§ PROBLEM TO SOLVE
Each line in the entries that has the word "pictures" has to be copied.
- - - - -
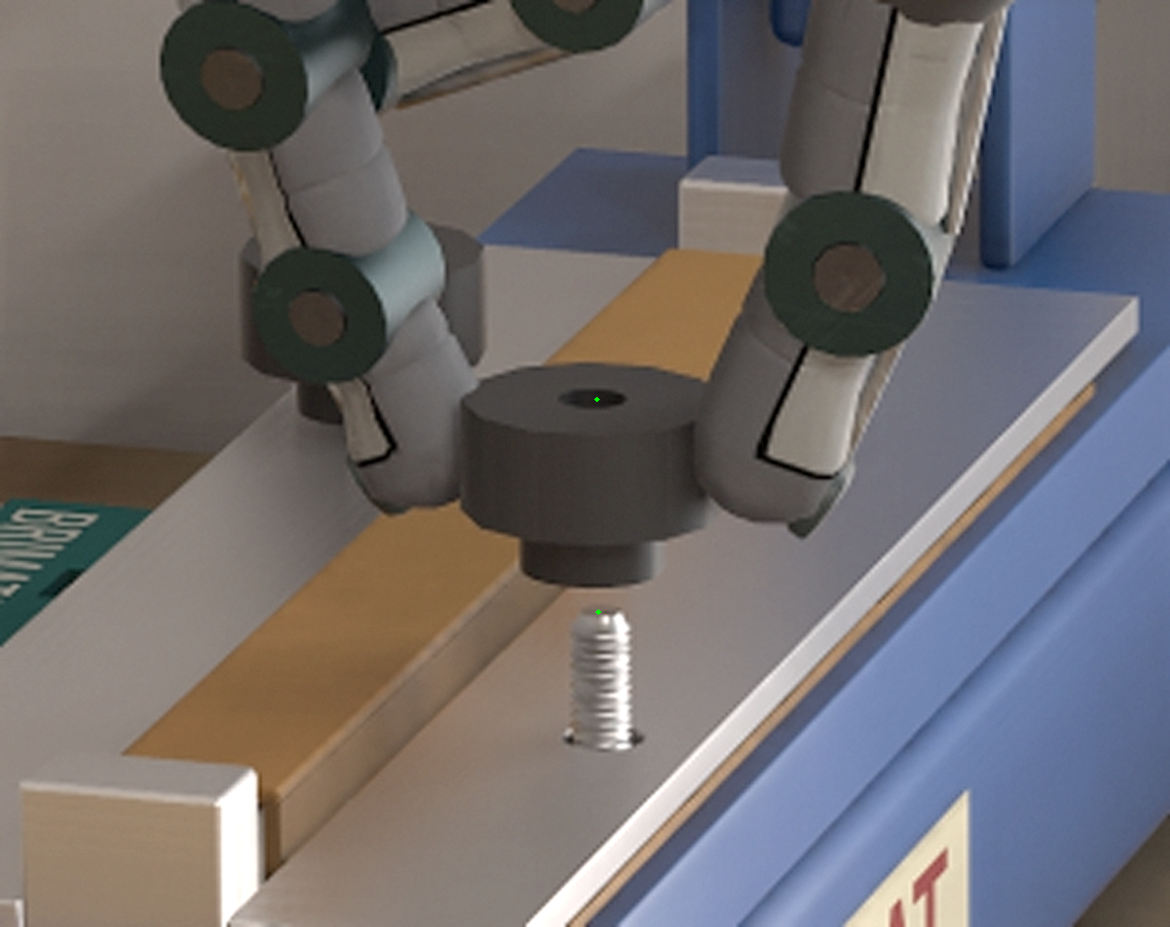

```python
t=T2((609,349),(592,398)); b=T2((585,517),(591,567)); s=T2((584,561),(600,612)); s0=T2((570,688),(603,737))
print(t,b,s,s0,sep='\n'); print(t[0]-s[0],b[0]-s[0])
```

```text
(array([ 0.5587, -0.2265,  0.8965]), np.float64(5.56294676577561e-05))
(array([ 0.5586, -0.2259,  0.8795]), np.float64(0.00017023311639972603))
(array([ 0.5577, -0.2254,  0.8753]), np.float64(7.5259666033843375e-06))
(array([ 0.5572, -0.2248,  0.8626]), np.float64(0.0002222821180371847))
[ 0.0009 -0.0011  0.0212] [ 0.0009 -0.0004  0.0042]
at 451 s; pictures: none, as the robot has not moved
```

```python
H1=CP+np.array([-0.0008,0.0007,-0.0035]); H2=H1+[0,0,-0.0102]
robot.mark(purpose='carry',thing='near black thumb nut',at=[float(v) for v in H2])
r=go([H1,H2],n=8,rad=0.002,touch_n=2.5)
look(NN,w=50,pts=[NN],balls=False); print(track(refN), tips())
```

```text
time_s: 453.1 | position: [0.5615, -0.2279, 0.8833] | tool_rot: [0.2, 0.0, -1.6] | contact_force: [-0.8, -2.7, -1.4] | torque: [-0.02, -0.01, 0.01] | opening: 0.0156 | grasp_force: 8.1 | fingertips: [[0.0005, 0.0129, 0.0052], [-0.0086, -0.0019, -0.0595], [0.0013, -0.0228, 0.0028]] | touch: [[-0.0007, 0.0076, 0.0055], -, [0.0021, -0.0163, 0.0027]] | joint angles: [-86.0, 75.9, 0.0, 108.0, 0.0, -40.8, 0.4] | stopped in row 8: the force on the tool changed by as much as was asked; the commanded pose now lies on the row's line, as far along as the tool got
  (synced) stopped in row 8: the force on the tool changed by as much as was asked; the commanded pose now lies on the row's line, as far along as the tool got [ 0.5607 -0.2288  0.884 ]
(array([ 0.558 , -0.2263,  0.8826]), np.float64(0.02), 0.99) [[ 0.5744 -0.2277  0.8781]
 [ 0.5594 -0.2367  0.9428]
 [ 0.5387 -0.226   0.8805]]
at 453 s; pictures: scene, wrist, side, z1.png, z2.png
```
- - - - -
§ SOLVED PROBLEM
at 451 s; pictures: none, as the robot has not moved
at 453 s; pictures: scene, wrist, side, z1.png, z2.png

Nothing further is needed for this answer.